REPUBLIKA.CO.ID, KOLOMBO— Presiden Sri Lanka, Maithripala Sirisena, pada Jumat (8/6), mengkritik penyelidikan kasus pengeboman Minggu Paskah oleh parlemen, sehari setelah testimony oleh dua sosok penting yang menuduhnya tidak becus menangani keamanan nasional negara.
Serangan 21 April yang diklaim ISIS menewaskan lebih dari 250 orang meskipun Badan Intelijen India berulangkali telah memperingatkan pihak berwenang Sri Lanka bahwa ada komplotan yang sedang merencanakan serangan.

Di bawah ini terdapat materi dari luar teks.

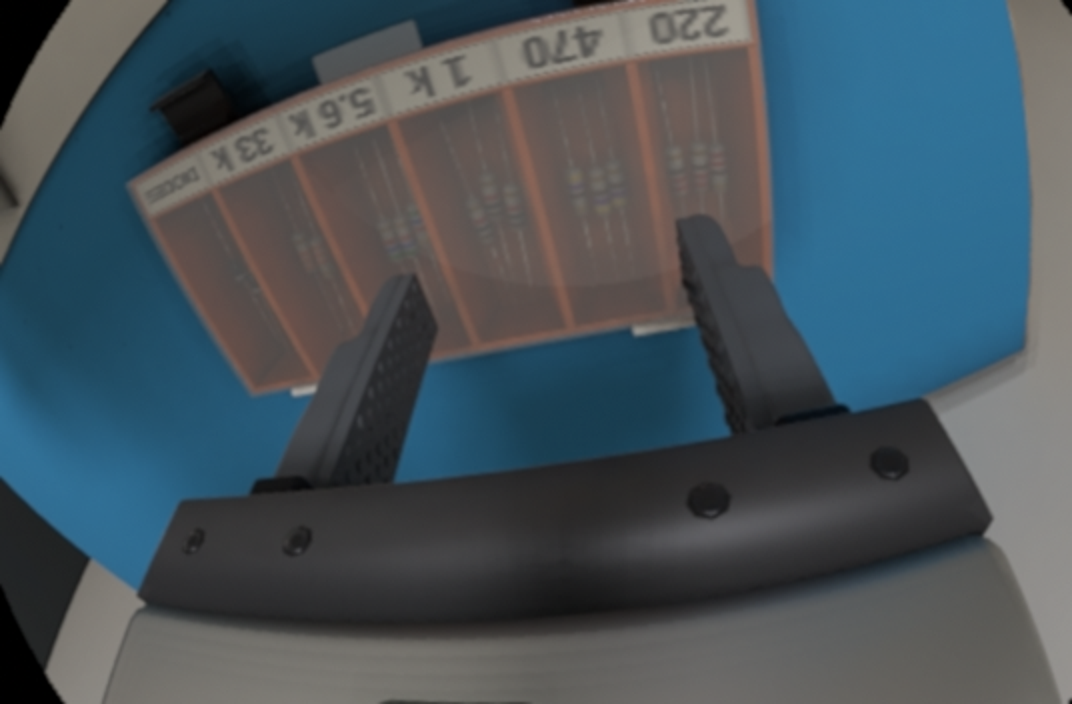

Komisi Pemilihan Parlemen, yang dipimpin sekutu rival Perdana Menteri Sirisena, Ranil Wickremesinghe, sedang mendalami serangan guna mengindentifikasi kemungkinan penyimpangan yang membuat militan garis keras menargetkan sejumlah hotel dan gereja.

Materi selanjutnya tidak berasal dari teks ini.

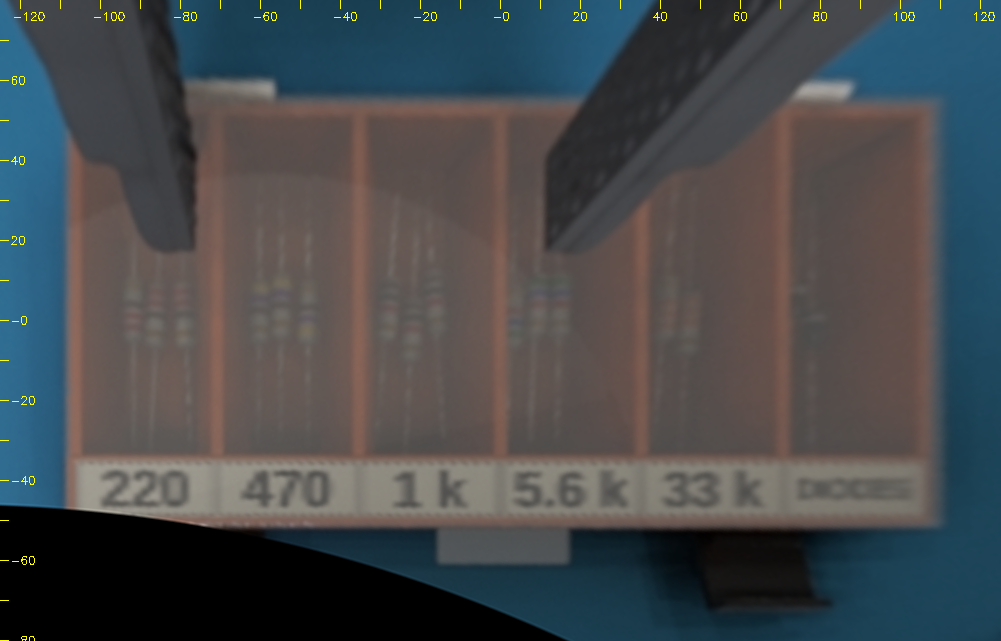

Pada Kamis (7/6), Inspektur Jenderal Kepolisian Pujith Jayasundara di hadapan parlemen mengatakan Sirisena memintanya bertanggung jawab atas serentetan pengeboman. Dia pun diminta mundur.
Namun, Jayasundara menolak meninggalkan jabatannya meskipun dijanjikan jabatan diplomatik sebagai imbalan.
Mantan menteri pertahanan Sri Lanka, Hemasiri Fernando juga memberikan kesaksian pada Kamis, dengan mengatakan presiden menginstruksikan agar Wickremesinghe didepak dari pertemuan dewan keamanan.
Sirisena belum membahas tuduhan tersebut secara terbuka. Juru bicara pun tidak menanggapi permintaan untuk diminta berkomentar tentang mereka.
Pada Jumat, Sirisena mengatakan kepada pejabat kepolisian bahwa dia menentang penyelidikan tersebut.
"Saya tidak menerima komisi pemilihan dan saya tidak akan mengirim anak buah saya untuk komisi tersebut," kata dia sebelum menggelar rapat darurat kabinet pada Jumat malam.